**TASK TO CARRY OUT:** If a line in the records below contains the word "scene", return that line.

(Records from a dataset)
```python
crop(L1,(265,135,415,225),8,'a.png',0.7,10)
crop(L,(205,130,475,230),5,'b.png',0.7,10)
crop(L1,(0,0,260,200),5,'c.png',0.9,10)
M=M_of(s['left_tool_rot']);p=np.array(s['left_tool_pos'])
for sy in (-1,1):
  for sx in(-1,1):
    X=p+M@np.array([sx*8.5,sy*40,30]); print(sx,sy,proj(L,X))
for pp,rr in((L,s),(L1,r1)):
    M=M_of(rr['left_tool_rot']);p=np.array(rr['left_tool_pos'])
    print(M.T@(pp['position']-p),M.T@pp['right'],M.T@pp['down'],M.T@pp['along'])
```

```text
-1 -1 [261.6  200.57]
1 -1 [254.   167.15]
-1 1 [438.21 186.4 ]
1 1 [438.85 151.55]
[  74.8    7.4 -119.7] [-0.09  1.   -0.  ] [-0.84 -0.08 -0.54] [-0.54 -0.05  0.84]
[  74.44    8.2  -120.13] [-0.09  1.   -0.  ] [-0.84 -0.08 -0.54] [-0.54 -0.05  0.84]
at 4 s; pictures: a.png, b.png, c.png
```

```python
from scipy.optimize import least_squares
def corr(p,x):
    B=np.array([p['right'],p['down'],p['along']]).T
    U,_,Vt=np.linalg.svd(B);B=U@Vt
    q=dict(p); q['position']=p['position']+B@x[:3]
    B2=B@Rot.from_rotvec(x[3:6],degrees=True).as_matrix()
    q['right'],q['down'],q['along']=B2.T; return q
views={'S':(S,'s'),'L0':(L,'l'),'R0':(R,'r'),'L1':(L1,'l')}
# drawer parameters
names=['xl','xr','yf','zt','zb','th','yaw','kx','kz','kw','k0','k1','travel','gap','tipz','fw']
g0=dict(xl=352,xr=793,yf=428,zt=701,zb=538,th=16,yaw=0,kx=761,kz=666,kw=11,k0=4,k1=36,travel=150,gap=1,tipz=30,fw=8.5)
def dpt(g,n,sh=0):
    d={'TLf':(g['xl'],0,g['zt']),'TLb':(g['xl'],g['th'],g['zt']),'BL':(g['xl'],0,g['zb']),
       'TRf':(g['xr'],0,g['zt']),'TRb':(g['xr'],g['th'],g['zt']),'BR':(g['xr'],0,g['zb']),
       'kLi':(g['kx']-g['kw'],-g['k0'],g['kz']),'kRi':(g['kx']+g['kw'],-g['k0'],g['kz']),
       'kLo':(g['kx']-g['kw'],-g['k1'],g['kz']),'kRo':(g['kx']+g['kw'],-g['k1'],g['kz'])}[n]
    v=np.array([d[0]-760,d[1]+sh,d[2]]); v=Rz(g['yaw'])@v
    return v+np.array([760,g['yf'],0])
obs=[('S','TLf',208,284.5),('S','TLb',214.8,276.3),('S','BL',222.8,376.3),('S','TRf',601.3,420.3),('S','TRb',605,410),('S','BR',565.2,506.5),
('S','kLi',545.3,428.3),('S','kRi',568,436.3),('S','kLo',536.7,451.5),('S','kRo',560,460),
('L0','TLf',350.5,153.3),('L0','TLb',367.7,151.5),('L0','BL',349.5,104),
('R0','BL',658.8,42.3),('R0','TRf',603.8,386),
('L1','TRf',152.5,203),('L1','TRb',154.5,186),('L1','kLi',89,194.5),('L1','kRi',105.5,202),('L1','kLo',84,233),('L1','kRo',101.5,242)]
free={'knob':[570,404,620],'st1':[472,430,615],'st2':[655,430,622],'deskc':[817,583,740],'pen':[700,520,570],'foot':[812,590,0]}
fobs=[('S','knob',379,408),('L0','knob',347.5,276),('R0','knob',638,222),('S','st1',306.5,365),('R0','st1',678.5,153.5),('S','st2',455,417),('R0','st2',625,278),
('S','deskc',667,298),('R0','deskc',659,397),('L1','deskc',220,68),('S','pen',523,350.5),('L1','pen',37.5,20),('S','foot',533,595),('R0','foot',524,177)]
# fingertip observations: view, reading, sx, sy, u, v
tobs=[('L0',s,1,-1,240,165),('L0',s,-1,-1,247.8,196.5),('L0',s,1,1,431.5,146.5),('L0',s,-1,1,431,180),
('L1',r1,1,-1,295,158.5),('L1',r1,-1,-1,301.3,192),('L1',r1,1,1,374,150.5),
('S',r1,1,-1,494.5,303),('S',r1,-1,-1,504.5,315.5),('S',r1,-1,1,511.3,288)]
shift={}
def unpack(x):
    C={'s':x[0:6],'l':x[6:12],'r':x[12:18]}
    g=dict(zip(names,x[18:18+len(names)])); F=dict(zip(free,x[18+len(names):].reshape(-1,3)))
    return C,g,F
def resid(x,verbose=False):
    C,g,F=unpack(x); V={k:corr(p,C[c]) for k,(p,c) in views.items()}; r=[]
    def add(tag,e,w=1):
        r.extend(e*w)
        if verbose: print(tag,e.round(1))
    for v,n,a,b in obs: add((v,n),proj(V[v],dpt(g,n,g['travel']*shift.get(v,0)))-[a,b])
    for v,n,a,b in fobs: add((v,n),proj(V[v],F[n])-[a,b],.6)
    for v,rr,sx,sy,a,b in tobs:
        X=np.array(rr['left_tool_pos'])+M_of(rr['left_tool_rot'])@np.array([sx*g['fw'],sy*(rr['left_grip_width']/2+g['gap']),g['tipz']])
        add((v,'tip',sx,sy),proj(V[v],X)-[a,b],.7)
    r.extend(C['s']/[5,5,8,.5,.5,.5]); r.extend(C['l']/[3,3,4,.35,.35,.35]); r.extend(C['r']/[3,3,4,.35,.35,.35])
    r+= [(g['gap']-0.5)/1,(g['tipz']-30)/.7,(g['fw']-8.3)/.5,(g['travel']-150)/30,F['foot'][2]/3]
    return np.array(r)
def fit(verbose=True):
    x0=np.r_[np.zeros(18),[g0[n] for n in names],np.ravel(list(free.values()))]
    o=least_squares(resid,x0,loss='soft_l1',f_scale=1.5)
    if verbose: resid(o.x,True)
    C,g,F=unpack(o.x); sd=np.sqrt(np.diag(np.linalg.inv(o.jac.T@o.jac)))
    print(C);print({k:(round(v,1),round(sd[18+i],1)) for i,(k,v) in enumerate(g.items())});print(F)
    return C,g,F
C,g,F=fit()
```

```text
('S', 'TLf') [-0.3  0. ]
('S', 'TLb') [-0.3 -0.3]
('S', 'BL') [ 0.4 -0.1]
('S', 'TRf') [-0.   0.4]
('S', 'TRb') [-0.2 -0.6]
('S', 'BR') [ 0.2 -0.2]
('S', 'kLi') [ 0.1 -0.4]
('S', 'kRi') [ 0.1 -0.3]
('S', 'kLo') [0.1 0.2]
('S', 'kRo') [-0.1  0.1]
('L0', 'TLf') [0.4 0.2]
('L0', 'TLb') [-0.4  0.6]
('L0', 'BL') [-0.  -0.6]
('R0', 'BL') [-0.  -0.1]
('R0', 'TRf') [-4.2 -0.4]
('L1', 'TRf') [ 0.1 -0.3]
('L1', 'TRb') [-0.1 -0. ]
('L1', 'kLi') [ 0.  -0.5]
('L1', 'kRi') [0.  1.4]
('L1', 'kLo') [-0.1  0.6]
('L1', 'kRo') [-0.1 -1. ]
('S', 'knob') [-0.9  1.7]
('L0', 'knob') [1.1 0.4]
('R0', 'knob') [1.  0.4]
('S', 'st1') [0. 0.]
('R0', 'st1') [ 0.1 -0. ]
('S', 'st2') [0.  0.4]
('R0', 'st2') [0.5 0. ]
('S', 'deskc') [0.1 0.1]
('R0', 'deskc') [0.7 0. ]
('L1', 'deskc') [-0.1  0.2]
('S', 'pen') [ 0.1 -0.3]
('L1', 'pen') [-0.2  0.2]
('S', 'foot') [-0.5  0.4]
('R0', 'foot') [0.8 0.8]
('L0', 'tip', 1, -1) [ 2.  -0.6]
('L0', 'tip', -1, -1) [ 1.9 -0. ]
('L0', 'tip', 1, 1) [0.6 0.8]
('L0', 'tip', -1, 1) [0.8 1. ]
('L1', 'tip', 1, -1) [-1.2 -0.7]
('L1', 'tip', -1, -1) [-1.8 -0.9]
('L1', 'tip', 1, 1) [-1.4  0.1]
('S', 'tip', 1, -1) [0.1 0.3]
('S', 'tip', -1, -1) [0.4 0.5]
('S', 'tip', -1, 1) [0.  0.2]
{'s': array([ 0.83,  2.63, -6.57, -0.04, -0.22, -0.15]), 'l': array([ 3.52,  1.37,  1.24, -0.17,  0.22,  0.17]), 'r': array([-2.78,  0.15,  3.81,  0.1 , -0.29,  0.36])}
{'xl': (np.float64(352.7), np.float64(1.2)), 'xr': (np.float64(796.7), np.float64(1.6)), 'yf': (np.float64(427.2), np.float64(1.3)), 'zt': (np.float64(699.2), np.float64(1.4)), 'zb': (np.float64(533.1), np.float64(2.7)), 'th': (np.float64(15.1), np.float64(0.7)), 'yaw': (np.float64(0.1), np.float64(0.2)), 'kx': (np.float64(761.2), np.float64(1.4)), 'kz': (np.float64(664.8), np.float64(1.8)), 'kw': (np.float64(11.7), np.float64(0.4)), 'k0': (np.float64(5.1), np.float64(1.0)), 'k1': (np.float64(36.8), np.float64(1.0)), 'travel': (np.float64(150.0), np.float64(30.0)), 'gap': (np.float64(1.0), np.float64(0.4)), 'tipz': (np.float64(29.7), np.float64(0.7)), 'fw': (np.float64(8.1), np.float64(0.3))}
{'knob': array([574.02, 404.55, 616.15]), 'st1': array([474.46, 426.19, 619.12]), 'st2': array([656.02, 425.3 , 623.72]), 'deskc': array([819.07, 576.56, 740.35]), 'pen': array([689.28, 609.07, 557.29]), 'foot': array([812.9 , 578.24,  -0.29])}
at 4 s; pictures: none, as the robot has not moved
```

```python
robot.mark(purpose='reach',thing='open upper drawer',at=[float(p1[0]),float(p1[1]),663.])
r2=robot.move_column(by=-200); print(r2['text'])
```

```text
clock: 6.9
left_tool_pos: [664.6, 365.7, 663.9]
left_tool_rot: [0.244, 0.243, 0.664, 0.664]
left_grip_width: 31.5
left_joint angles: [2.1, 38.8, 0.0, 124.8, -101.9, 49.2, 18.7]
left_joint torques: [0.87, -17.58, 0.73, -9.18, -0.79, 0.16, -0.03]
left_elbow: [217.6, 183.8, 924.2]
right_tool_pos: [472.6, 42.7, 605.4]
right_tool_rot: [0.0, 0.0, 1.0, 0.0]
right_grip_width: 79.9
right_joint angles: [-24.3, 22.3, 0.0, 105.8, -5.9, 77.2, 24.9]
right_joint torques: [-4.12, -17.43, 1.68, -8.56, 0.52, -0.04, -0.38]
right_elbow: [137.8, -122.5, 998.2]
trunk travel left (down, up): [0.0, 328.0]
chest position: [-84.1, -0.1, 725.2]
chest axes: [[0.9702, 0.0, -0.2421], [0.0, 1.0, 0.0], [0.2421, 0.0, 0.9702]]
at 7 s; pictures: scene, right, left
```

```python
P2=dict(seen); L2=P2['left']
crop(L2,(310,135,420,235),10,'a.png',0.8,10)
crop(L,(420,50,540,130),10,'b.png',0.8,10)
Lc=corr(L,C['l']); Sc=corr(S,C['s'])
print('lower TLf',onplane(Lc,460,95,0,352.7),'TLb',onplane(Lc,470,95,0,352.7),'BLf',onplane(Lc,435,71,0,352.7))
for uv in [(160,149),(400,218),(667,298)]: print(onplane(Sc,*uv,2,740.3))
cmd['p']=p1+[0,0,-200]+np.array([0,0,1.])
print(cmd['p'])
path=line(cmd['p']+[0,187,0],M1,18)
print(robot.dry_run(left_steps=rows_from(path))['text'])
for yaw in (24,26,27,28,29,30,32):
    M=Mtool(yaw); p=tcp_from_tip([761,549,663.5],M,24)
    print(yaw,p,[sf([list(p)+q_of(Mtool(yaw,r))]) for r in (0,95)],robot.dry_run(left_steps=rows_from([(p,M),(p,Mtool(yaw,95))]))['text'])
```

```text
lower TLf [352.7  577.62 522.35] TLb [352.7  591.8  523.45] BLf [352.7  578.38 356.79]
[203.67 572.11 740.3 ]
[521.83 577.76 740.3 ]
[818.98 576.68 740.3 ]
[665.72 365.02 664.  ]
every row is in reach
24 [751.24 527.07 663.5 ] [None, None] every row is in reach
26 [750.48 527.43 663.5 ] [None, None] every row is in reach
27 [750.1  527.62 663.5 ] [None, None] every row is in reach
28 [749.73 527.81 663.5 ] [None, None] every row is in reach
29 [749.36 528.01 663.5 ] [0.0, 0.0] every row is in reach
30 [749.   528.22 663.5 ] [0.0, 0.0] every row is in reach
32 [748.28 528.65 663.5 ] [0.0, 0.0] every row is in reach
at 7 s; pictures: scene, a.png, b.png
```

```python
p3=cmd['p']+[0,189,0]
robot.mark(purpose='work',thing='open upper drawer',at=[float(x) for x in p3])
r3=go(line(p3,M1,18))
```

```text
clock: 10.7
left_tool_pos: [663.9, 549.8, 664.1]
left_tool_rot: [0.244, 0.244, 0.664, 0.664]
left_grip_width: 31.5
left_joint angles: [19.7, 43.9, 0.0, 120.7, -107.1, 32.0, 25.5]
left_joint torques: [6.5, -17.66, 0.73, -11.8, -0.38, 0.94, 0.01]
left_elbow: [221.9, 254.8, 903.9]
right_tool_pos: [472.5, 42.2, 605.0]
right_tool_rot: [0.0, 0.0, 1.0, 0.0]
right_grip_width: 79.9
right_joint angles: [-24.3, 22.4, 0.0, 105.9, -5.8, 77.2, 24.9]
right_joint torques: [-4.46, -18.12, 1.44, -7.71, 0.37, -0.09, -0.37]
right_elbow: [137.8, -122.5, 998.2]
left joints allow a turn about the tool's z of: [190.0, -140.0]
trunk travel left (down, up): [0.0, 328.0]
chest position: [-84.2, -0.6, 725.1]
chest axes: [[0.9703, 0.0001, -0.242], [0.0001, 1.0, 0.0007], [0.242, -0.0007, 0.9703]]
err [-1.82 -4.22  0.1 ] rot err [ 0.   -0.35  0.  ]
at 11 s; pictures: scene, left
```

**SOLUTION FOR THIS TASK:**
at 7 s; pictures: scene, right, left
at 7 s; pictures: scene, a.png, b.png
at 11 s; pictures: scene, left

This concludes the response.